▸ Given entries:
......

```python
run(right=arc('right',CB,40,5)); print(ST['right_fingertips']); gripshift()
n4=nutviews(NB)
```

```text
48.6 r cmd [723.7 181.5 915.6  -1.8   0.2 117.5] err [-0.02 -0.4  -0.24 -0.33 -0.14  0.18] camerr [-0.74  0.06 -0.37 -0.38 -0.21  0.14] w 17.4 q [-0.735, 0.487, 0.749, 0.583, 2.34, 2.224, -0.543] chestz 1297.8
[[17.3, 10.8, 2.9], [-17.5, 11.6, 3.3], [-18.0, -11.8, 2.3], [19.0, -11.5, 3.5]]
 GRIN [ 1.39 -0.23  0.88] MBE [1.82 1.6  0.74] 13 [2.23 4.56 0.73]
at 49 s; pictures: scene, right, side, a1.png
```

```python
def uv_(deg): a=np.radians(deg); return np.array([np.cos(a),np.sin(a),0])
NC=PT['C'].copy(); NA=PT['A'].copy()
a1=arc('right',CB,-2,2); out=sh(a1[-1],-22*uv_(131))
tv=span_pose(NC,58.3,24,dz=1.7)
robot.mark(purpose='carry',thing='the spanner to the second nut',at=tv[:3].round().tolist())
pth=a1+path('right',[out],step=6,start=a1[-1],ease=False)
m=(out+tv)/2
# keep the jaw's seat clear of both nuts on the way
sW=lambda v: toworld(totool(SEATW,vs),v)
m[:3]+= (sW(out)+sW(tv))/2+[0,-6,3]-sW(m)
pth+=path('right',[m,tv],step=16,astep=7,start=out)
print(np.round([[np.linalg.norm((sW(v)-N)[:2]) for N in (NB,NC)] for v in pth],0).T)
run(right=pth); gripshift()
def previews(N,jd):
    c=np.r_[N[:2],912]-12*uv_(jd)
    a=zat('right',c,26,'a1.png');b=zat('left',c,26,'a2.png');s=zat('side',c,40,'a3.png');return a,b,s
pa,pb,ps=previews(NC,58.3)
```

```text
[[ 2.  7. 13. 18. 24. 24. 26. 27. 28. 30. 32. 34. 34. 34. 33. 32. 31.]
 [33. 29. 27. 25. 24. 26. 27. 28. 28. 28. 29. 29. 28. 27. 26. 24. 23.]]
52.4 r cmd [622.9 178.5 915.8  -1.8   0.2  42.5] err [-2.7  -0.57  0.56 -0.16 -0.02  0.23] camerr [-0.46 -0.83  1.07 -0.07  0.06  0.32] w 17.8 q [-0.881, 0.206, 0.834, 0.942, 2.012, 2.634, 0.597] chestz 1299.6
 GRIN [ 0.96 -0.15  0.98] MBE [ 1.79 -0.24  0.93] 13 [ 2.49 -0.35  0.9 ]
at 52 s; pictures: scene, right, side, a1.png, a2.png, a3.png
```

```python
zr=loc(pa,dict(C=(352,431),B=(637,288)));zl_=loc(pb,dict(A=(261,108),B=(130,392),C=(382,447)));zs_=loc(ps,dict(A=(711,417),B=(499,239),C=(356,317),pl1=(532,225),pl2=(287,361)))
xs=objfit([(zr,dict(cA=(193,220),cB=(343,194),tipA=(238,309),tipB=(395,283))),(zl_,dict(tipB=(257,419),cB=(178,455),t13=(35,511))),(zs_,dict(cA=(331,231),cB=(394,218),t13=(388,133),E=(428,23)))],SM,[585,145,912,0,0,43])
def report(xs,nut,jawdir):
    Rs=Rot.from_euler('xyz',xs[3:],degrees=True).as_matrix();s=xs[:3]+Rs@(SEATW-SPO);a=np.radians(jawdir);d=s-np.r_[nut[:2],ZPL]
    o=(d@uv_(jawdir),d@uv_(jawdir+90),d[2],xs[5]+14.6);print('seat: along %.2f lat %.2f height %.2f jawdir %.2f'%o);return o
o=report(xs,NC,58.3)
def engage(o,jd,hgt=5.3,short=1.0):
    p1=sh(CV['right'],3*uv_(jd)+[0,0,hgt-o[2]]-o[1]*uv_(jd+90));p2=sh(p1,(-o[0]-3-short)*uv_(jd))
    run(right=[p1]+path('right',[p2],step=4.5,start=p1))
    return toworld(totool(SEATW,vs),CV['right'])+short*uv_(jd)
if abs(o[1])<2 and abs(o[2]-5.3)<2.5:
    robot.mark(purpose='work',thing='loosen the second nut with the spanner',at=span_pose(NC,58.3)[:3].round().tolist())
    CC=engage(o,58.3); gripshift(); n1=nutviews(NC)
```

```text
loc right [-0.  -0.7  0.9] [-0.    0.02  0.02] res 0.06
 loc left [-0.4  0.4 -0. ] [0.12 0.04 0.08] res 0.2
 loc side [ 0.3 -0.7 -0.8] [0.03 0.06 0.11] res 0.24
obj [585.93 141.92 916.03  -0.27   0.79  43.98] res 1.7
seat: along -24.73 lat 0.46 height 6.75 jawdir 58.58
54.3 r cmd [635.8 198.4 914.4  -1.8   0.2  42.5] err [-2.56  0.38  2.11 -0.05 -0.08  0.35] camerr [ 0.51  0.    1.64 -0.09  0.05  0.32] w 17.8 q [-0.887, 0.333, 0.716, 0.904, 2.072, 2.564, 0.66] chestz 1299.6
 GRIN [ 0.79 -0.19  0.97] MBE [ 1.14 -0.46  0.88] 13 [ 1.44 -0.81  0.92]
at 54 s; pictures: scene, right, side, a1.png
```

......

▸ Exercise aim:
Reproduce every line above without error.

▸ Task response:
```python
run(right=arc('right',CB,40,5)); print(ST['right_fingertips']); gripshift()
n4=nutviews(NB)
```

```text
48.6 r cmd [723.7 181.5 915.6  -1.8   0.2 117.5] err [-0.02 -0.4  -0.24 -0.33 -0.14  0.18] camerr [-0.74  0.06 -0.37 -0.38 -0.21  0.14] w 17.4 q [-0.735, 0.487, 0.749, 0.583, 2.34, 2.224, -0.543] chestz 1297.8
[[17.3, 10.8, 2.9], [-17.5, 11.6, 3.3], [-18.0, -11.8, 2.3], [19.0, -11.5, 3.5]]
 GRIN [ 1.39 -0.23  0.88] MBE [1.82 1.6  0.74] 13 [2.23 4.56 0.73]
at 49 s; pictures: scene, right, side, a1.png
```

```python
def uv_(deg): a=np.radians(deg); return np.array([np.cos(a),np.sin(a),0])
NC=PT['C'].copy(); NA=PT['A'].copy()
a1=arc('right',CB,-2,2); out=sh(a1[-1],-22*uv_(131))
tv=span_pose(NC,58.3,24,dz=1.7)
robot.mark(purpose='carry',thing='the spanner to the second nut',at=tv[:3].round().tolist())
pth=a1+path('right',[out],step=6,start=a1[-1],ease=False)
m=(out+tv)/2
# keep the jaw's seat clear of both nuts on the way
sW=lambda v: toworld(totool(SEATW,vs),v)
m[:3]+= (sW(out)+sW(tv))/2+[0,-6,3]-sW(m)
pth+=path('right',[m,tv],step=16,astep=7,start=out)
print(np.round([[np.linalg.norm((sW(v)-N)[:2]) for N in (NB,NC)] for v in pth],0).T)
run(right=pth); gripshift()
def previews(N,jd):
    c=np.r_[N[:2],912]-12*uv_(jd)
    a=zat('right',c,26,'a1.png');b=zat('left',c,26,'a2.png');s=zat('side',c,40,'a3.png');return a,b,s
pa,pb,ps=previews(NC,58.3)
```

```text
[[ 2.  7. 13. 18. 24. 24. 26. 27. 28. 30. 32. 34. 34. 34. 33. 32. 31.]
 [33. 29. 27. 25. 24. 26. 27. 28. 28. 28. 29. 29. 28. 27. 26. 24. 23.]]
52.4 r cmd [622.9 178.5 915.8  -1.8   0.2  42.5] err [-2.7  -0.57  0.56 -0.16 -0.02  0.23] camerr [-0.46 -0.83  1.07 -0.07  0.06  0.32] w 17.8 q [-0.881, 0.206, 0.834, 0.942, 2.012, 2.634, 0.597] chestz 1299.6
 GRIN [ 0.96 -0.15  0.98] MBE [ 1.79 -0.24  0.93] 13 [ 2.49 -0.35  0.9 ]
at 52 s; pictures: scene, right, side, a1.png, a2.png, a3.png
```

```python
zr=loc(pa,dict(C=(352,431),B=(637,288)));zl_=loc(pb,dict(A=(261,108),B=(130,392),C=(382,447)));zs_=loc(ps,dict(A=(711,417),B=(499,239),C=(356,317),pl1=(532,225),pl2=(287,361)))
xs=objfit([(zr,dict(cA=(193,220),cB=(343,194),tipA=(238,309),tipB=(395,283))),(zl_,dict(tipB=(257,419),cB=(178,455),t13=(35,511))),(zs_,dict(cA=(331,231),cB=(394,218),t13=(388,133),E=(428,23)))],SM,[585,145,912,0,0,43])
def report(xs,nut,jawdir):
    Rs=Rot.from_euler('xyz',xs[3:],degrees=True).as_matrix();s=xs[:3]+Rs@(SEATW-SPO);a=np.radians(jawdir);d=s-np.r_[nut[:2],ZPL]
    o=(d@uv_(jawdir),d@uv_(jawdir+90),d[2],xs[5]+14.6);print('seat: along %.2f lat %.2f height %.2f jawdir %.2f'%o);return o
o=report(xs,NC,58.3)
def engage(o,jd,hgt=5.3,short=1.0):
    p1=sh(CV['right'],3*uv_(jd)+[0,0,hgt-o[2]]-o[1]*uv_(jd+90));p2=sh(p1,(-o[0]-3-short)*uv_(jd))
    run(right=[p1]+path('right',[p2],step=4.5,start=p1))
    return toworld(totool(SEATW,vs),CV['right'])+short*uv_(jd)
if abs(o[1])<2 and abs(o[2]-5.3)<2.5:
    robot.mark(purpose='work',thing='loosen the second nut with the spanner',at=span_pose(NC,58.3)[:3].round().tolist())
    CC=engage(o,58.3); gripshift(); n1=nutviews(NC)
```

```text
loc right [-0.  -0.7  0.9] [-0.    0.02  0.02] res 0.06
 loc left [-0.4  0.4 -0. ] [0.12 0.04 0.08] res 0.2
 loc side [ 0.3 -0.7 -0.8] [0.03 0.06 0.11] res 0.24
obj [585.93 141.92 916.03  -0.27   0.79  43.98] res 1.7
seat: along -24.73 lat 0.46 height 6.75 jawdir 58.58
54.3 r cmd [635.8 198.4 914.4  -1.8   0.2  42.5] err [-2.56  0.38  2.11 -0.05 -0.08  0.35] camerr [ 0.51  0.    1.64 -0.09  0.05  0.32] w 17.8 q [-0.887, 0.333, 0.716, 0.904, 2.072, 2.564, 0.66] chestz 1299.6
 GRIN [ 0.79 -0.19  0.97] MBE [ 1.14 -0.46  0.88] 13 [ 1.44 -0.81  0.92]
at 54 s; pictures: scene, right, side, a1.png
```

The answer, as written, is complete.